Raising the Digital Generation: What Parents Need to Know About Digital Media and Learning

A few weeks ago, I was asked to represent the School of Communications by giving a talk for Trojans Parent Weekend at USC. (For those who do not follow American universities and their team mascots, the Trojans is the name for the USC sports team and thus, the name that is attached to anyone affiliated with the university.) Below, you can find the webcast version of my remarks, which sought to congratulate parents on their obvious success in raising a child smart enough to become part of our student body and to challenge some of their preconceptions about the forms of informal learning their offspring may have encountered in the course of their interactions with new media platforms and practices.

I felt that this talk might be of interest to my readers, many of whom are educators and/or parents, and who have displayed in the past great interest in my posts on new media and learning. Parents receive so little advice about how to confront the real challenges of navigating the digital environment which is unfamiliar to them and often to their children. Most often, they are told just say no. The more you restrict media use, the better parent you are. And for God's sake, keep the computer out of the kid's bedroom. But none of that feels adequate for a world where there is real learning taking place on line, where learning to navigate the new media environment is going to be key for your offspring's future success. Our schools are already blocking access to many of these core technologies and often refusing to advise youth about how to use them ethically, safely, and creatively. If parents start shutting off computers in the home, they really do close down potentials for their children's growth and development. And if they start snooping through their young person's internet accounts, they run the risk of damaging trust that is going to be vital for their long term relationship. My core advice to parents: Kids need someone to watch their back and not snoop over their shoulders. They need adults who are as engaged in their online lives as they are with their off-line lives -- not less and not more.

Some of what you hear here will be familiar, reflecting other talks and essays I've published on the work of Project New Media Literacies. Some will be newer, having to do with my ongoing projects in the area of youth, new media, and civic engagement.

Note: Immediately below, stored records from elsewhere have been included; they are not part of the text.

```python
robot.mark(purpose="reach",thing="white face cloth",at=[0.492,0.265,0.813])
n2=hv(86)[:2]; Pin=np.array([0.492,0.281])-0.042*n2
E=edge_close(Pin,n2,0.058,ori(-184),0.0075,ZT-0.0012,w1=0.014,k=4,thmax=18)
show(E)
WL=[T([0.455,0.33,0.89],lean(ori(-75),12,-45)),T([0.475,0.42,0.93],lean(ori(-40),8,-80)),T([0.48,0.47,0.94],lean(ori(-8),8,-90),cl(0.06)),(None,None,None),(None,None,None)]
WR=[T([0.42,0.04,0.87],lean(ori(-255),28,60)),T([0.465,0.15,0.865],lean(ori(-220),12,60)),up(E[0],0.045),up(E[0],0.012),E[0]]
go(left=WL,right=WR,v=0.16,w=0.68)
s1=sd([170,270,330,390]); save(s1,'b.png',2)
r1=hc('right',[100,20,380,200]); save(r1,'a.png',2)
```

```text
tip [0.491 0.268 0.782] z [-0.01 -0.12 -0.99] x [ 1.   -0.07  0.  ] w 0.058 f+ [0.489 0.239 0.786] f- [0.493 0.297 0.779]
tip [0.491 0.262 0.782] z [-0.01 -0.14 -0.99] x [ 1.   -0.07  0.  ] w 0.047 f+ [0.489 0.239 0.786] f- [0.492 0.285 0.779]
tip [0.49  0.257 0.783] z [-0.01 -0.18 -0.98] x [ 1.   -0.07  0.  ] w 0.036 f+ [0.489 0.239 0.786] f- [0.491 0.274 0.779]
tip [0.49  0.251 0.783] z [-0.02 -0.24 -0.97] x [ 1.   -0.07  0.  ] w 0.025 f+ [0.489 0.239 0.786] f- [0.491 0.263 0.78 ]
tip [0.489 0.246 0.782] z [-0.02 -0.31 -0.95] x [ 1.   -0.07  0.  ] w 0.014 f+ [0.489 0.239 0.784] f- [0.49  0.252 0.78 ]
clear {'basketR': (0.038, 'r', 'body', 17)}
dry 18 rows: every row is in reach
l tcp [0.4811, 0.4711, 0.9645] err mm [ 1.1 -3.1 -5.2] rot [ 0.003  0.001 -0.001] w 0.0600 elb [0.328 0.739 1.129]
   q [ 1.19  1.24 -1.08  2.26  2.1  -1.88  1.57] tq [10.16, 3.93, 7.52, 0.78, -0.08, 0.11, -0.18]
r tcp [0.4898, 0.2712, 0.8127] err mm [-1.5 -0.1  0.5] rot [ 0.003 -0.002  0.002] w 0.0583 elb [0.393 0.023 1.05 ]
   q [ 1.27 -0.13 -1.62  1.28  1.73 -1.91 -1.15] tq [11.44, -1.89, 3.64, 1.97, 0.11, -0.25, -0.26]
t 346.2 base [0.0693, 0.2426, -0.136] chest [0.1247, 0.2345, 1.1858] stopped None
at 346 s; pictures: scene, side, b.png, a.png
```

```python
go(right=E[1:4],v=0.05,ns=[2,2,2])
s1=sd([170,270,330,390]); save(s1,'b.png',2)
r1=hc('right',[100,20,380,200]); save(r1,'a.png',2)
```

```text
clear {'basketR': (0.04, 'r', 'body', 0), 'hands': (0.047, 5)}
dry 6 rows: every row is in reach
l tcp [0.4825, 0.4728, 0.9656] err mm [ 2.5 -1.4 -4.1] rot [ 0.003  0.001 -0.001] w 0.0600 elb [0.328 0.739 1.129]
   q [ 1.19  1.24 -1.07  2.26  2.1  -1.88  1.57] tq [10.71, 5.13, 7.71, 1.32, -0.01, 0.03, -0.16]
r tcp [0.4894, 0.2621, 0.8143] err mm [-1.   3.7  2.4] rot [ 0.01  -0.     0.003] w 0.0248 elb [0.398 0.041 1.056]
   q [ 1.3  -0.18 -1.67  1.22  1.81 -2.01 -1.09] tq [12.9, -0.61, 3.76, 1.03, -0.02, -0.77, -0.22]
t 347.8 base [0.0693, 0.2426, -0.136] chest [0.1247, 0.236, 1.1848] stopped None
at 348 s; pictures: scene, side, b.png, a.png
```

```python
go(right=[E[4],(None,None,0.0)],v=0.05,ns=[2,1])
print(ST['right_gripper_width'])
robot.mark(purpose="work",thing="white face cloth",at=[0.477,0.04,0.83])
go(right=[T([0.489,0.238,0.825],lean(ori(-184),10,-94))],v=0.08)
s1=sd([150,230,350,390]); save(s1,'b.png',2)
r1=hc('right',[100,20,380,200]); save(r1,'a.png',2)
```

I mentioned there in passing that we are in the process of creating the Participatory Culture and Learning Lab in the Annenberg School. Participatory Culture has long been the over-arching theme of my work, whether applied to think about creative industries and consumer/fan culture, new media literacies and education, or civic engagement. Over the past year, I have been transitioning out of many of the research roles I played through the MIT Comparative Media Studies Program and consolidating my research efforts here at USC. I have been lucky to draw several key members of my research staff on the East coast to join me here in sunny California -- including Erin Reilly who has long been the research director of the New Media Literacies team (and now is building affiliations with the Annenberg Innovation Lab) -- and I have reunited with Sangita Shreshtova, a CMS alum, who is now Research Director for the work we are doing on civic engagement with the MacArthur and Spencer Foundations. PCL (which people are already calling Pickle) represents an umbrella organization which will sustain these efforts while opening up a space for new research initiatives down the line.